Kessler concedes that Obama's statement is technically "true" in the sense that it's true and based on solid facts. However Kessler then goes on to say that "proven reserves" are a moving target, and that they expand as new oil deposits are found and new recovery technologies are developed, and he takes the "cornucopean" view that supplies will just keep expanding.
He's saying basically that consumption and reserves are not related, so Obama is dishonestly comparing apples and oranges. Really? We just assume that there is a relation between usage and reserves, and that nothing valuable is in infinite supply. I mean that's just basic comedy.
...Unless of course you believe that there is unlimited supply just waiting to be found.

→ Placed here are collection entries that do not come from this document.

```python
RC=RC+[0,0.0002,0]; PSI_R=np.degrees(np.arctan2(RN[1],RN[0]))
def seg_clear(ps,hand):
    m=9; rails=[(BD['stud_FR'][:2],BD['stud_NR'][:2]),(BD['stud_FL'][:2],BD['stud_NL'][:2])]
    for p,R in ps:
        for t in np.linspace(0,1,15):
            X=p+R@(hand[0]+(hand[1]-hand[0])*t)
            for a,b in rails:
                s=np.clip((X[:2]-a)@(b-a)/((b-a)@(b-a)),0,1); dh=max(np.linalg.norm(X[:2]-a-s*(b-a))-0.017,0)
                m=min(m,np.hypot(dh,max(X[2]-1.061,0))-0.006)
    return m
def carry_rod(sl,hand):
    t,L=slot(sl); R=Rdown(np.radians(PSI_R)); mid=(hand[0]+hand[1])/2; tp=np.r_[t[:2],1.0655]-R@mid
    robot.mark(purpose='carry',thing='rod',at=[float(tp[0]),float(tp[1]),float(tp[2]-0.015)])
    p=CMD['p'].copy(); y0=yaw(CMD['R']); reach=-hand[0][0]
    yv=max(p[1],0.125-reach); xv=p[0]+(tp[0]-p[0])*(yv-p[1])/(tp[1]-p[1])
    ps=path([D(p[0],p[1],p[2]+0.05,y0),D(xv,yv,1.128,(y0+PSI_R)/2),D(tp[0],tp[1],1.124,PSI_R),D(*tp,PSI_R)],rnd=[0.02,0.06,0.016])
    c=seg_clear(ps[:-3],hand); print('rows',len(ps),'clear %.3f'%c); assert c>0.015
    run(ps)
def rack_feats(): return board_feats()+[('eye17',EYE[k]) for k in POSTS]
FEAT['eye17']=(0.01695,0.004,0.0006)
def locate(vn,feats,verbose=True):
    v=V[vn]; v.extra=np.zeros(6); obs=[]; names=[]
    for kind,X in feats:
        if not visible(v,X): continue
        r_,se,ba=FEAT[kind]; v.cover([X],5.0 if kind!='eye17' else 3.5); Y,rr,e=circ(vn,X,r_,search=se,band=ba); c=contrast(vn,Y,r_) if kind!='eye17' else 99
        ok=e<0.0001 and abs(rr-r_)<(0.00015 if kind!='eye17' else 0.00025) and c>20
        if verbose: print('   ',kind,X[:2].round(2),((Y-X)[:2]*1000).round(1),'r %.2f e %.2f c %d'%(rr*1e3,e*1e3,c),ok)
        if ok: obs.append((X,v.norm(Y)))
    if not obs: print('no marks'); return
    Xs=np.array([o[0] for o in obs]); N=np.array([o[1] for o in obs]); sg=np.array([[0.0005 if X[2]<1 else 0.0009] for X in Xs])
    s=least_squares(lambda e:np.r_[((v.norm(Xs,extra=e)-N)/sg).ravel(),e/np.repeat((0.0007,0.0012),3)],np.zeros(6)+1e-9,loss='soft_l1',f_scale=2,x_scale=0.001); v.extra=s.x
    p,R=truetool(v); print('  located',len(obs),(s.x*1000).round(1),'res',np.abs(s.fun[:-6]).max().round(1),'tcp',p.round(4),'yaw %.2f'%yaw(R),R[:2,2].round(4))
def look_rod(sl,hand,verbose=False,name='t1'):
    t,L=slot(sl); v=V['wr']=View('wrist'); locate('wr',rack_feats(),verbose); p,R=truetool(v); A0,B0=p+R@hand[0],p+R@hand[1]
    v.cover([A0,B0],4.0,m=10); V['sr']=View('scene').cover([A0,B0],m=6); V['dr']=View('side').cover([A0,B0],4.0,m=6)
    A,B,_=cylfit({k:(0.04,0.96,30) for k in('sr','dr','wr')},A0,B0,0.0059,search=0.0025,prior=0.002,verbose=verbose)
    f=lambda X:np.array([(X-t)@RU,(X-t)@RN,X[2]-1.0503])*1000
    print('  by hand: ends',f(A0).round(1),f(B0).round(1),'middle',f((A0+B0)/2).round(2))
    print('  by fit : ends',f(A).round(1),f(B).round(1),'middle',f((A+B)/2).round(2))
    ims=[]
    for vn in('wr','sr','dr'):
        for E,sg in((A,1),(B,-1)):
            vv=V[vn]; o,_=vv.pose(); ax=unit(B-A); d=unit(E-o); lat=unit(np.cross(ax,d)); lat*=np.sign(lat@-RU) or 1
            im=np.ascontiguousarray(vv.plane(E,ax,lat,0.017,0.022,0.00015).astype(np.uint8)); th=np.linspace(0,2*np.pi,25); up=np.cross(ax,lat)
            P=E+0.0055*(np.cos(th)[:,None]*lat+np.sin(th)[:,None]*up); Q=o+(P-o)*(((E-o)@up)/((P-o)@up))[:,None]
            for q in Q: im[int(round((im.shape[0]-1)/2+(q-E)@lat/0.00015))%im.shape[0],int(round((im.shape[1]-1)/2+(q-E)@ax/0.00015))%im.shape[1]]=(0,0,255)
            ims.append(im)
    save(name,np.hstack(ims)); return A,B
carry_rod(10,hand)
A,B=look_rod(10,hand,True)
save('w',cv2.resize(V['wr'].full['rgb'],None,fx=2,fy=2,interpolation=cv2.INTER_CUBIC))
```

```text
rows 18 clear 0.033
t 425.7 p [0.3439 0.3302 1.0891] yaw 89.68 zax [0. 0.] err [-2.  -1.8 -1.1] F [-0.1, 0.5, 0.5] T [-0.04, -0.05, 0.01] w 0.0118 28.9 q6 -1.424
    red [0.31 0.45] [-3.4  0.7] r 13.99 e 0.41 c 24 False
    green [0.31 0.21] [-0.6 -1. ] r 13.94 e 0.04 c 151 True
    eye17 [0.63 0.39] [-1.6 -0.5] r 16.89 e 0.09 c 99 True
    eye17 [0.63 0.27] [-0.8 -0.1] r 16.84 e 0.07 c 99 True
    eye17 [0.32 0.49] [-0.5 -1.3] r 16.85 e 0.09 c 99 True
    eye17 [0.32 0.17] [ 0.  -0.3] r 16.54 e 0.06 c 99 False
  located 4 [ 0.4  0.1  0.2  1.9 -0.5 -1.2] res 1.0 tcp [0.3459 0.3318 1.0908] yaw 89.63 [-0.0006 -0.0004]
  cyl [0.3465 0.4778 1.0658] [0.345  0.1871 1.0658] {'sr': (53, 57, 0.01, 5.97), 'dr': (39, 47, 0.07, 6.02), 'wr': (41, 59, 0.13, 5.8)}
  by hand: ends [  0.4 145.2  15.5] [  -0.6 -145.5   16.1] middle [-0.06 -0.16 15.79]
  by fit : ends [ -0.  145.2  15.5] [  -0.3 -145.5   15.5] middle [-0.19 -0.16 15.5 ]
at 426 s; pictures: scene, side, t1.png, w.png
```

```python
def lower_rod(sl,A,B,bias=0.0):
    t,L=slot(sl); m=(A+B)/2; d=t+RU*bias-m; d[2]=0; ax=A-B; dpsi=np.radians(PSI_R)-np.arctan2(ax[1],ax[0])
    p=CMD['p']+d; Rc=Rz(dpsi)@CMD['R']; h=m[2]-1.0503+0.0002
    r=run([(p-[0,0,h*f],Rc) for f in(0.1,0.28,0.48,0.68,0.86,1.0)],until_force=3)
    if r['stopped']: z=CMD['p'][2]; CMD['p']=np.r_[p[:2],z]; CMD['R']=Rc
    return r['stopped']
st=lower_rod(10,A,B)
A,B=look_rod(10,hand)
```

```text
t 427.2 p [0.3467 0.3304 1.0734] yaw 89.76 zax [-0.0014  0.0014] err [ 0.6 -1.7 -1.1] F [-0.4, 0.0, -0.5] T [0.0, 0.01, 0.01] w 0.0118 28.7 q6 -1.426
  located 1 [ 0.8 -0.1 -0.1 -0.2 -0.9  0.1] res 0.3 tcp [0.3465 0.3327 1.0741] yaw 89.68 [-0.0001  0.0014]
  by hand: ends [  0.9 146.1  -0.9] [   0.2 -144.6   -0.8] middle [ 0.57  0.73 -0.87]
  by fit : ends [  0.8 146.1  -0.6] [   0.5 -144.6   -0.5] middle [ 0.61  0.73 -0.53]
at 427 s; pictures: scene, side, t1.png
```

And that's Kessler's point, that someday our supply of oil might expand and then in that alternate universe, Obama's statement will be false. Kessler does not give Obama a single Pinnochio but instead says:
For the moment, we will label the president’s statement with our rarely used category: TRUE BUT FALSE
Whaaaa?
Keesler's geyser of nonsense conceals a few facts of his own:
First, America's crude oil production has dropped 50% since 1970, declining steadily except for nice bump in the 1980s from the North Slope and tiny upward blip from fracking since 2009.
http://www.eia.gov/...
But to hear Kessler, the reader would think that America's oil production has always grown steadily. And Kessler seems to think that we are still in the days when people brought in geyers by drilling only a couple feet deep or maybe shooting a gun into the ground.
Kessler's criticism of Obama rest on the belief that "unconventional oil" like oil shale will be upgraded to "proven reserves." Kessler and the cornucopeans ("cornies") love the oil shale or tar sands, and Newt even contends that there is some alchemy that will turn it into $2.50 gas.
FWIW, gas cost the equivalent of $2 a gallon in 1970, before the oil crisis.
http://zfacts.com/...
So getting a price of $2.50 would require very cheap oil by historic standards.
Kessler doesn't mention Newt. The press loves Newt bellowing about $2.50 gas, but does anyone believe that? Hardly any voters, apparently. They like to whoop for that line, but clearly they do not believe it.
Actually it is going to cost well over $100 a barrel to recover unconventional oil. Getting out the oil requires digging up the land, then oil sands must be boiled with hot water and oil shale needs to roasted at 650 degrees.
http://en.wikipedia.org/...
Nobody has ever done this with oil shale on a commercial scale. And this is what a hallucinating Rick Santorum called "the best oil."
Even in Canada, the "good" tar sands are about gone, and now they are into the really nasty insoluable muck that will need a lot more treatment.
Nobody is talking about how much of the US will have be destroyed in pursuit of these deposits. So far the only way to get much of this stuff is by strip mining, and DOE should be drawing up maps showing how much of Colorado, Wyoming, and Utah will be destroyed outright, and how much will be left permanently without water.
The other thing that is always missing from discussions of oil is the "Law Of Supply And Demand." Yes Glenn, there will be more oil at $200 a barrel, $300 a barrel, and $400 a barrel. But who will be able to afford it?
And the price of oil nearly doubled when the Iran-Iraq war started, but nobody on the right seems concerned about Romney's planned attack on Iran.
If you can stomach Jon Stossel, here he is in 2008 on 20/20 gloating that we have unlimited amounts of oil to last for centuries. He even says how much more expensive it will be to recover oil from sand and shale.
But that's not Exxon's problem, because they will pass the costs onto you.